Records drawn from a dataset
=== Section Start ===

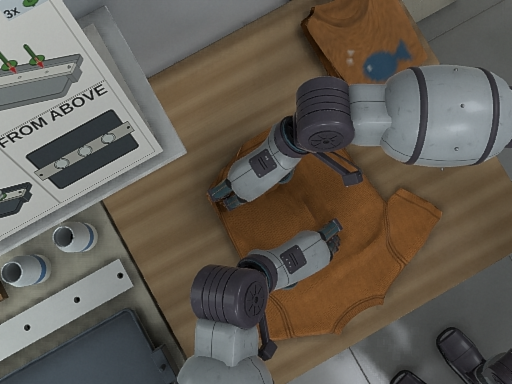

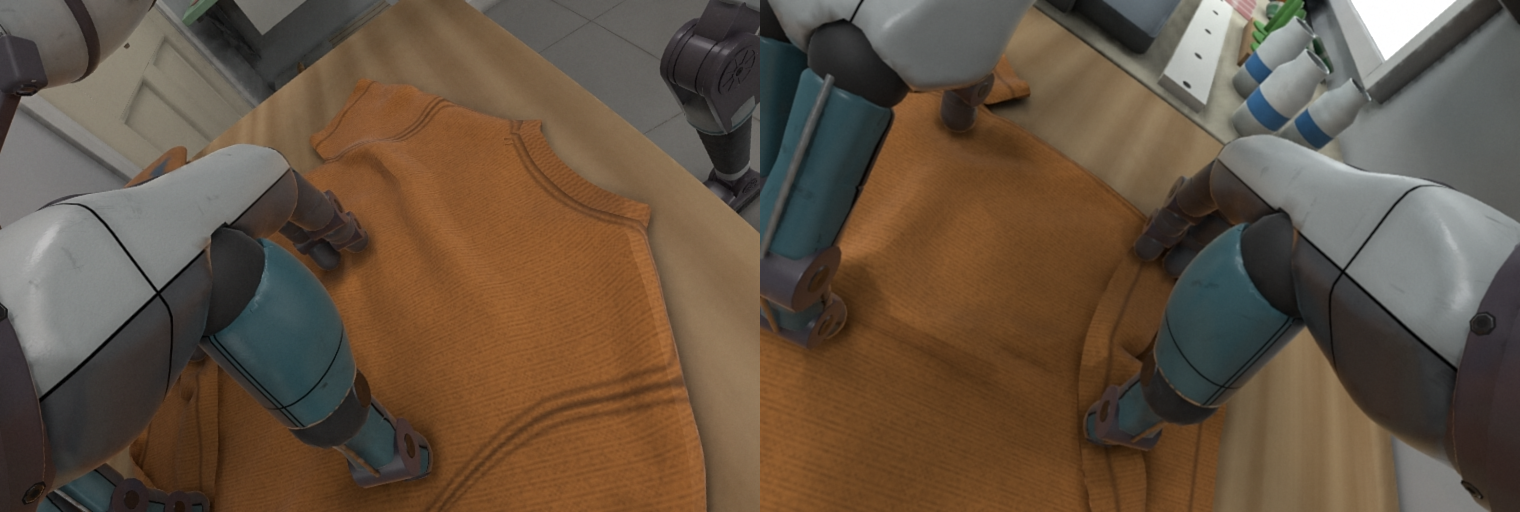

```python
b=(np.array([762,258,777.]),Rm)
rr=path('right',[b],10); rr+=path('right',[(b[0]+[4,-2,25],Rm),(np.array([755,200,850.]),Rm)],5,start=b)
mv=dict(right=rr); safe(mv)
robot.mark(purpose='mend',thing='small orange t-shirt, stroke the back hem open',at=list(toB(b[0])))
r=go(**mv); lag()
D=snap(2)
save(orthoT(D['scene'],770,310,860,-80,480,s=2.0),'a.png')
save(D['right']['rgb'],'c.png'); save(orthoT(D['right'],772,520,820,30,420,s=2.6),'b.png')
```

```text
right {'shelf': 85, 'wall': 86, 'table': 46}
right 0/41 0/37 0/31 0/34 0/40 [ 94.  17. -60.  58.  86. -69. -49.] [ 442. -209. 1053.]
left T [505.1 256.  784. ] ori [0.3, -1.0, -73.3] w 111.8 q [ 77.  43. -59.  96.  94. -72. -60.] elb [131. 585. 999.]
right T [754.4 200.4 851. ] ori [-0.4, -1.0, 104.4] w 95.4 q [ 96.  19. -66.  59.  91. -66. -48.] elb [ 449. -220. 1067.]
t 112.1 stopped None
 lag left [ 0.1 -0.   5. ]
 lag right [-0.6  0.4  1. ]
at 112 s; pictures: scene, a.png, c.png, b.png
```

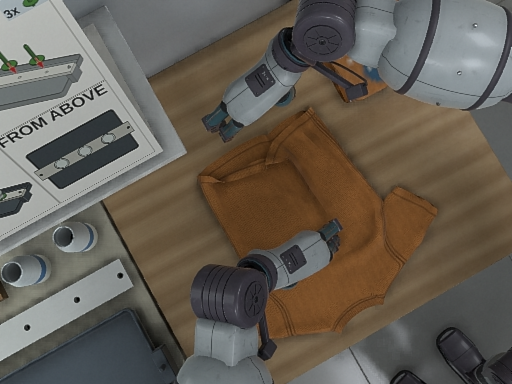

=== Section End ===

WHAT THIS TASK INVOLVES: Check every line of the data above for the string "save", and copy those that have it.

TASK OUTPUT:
save(orthoT(D['scene'],770,310,860,-80,480,s=2.0),'a.png')
save(D['right']['rgb'],'c.png'); save(orthoT(D['right'],772,520,820,30,420,s=2.6),'b.png')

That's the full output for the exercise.